MR RATTENBURY (Kurrajong) (10.31): I would also like to put on the record the ACT Greens’ support and thanks for Landcare and congratulate Landcare on their 30th anniversary. Landcare is indeed a valuable organisation. It has made an incredible difference to our natural environment over the past 30 years. Minister Gentleman has talked about the important role that former Prime Minister Bob Hawke had in the foundation of Landcare.

It is also important to note the involvement of NGOs. Thirty years ago Rick Farley from the National Farmers Federation and Phillip Toyne, who was the head of the Australian Conservation Foundation, collaborated to form Landcare. At the time, it did seem fairly revolutionary because these groups had not really worked together before. Today, of course, Landcare is an organisation that is founded on the hard work of volunteers who, as the name suggests, care deeply about the land and the natural environment in Australia.

In the ACT, we also have the ParkCare initiative, which in some way overlaps with Landcare. The ParkCare program grew from a pilot bush regeneration program in 1989 with one group and 13 volunteers working in Canberra Nature Park to 13 groups and 400 volunteers by 1992. There are around 35 ParkCare groups working in parks and reserves across urban and rural ACT today.

Every year in the ACT, these volunteers give more than 20,000 hours of their time to managing and caring for ACT parks and reserves. They undertake activities such as planting, weed and erosion control, and research and monitoring. We have some great local groups looking after specific nature reserves, groups like Friends of Black Mountain, Friends of Aranda Bushland or Cooleman Ridge Park Care Group.

If you visit these areas and enjoy the fact that they are well cared for and not overrun with weeds, make sure you spare a thought for the hardworking volunteers. Landcare and ParkCare work can sometimes be a hard, strenuous activity. Anyone who has done weeding will know it can be tough. Apparently, weeding takes up almost half of the volunteer work hours undertaken by ParkCare groups in the ACT. On behalf of the ACT’s natural environment, but also on behalf of our own knees and lower backs, we should thank these volunteers for their great efforts.
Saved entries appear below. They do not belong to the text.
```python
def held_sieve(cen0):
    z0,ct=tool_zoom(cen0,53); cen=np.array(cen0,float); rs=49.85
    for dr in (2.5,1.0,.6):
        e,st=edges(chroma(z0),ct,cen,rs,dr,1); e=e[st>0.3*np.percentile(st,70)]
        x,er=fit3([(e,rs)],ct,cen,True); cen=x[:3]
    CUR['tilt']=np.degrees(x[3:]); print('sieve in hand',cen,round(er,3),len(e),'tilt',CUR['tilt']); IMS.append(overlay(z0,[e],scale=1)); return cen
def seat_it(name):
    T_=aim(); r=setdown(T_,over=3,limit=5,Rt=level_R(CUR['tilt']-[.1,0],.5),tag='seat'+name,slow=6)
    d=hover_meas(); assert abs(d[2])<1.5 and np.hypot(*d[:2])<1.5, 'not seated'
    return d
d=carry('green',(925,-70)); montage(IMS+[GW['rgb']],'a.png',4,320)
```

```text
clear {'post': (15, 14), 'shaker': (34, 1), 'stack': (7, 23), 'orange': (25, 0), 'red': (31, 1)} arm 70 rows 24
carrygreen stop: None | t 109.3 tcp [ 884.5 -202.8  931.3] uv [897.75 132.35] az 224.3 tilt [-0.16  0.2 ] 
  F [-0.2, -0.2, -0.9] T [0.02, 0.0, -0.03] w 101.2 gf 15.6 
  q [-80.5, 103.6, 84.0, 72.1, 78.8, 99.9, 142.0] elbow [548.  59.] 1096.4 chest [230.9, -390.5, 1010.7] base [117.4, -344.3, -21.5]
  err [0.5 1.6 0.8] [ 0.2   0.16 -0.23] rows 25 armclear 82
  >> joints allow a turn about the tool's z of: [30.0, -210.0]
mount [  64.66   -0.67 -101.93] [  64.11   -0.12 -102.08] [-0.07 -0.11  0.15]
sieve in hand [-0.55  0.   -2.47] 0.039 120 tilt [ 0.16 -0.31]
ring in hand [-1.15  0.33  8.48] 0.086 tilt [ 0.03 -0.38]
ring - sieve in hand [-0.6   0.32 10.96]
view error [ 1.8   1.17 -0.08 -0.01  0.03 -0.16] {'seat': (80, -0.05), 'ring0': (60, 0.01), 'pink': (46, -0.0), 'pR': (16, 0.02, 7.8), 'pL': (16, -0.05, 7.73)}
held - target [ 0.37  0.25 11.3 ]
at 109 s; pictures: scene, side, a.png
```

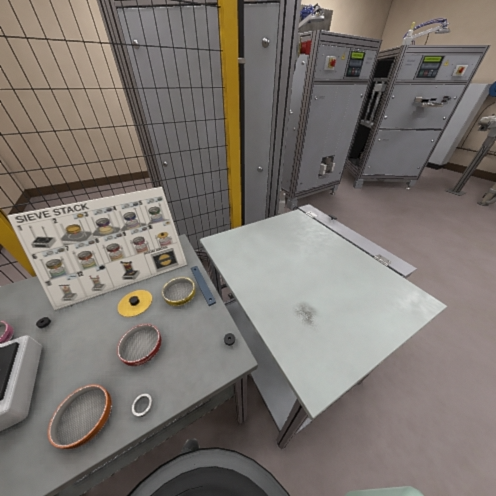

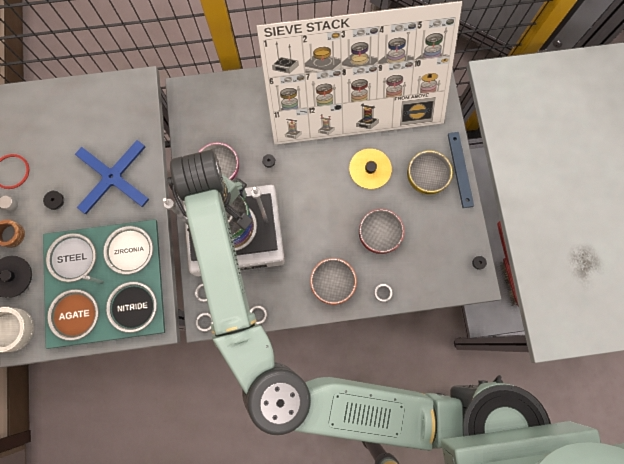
Volunteers also run many of the guided walks and activities in ACT nature reserves. In this way, they also play an important role in community education, helping people to learn about and experience the joys of nature. I also want to mention that these great volunteer groups do some fantastic work on improving and rehabilitating our woodland and grassland ecosystems, which are important ecosystems to care for and preserve.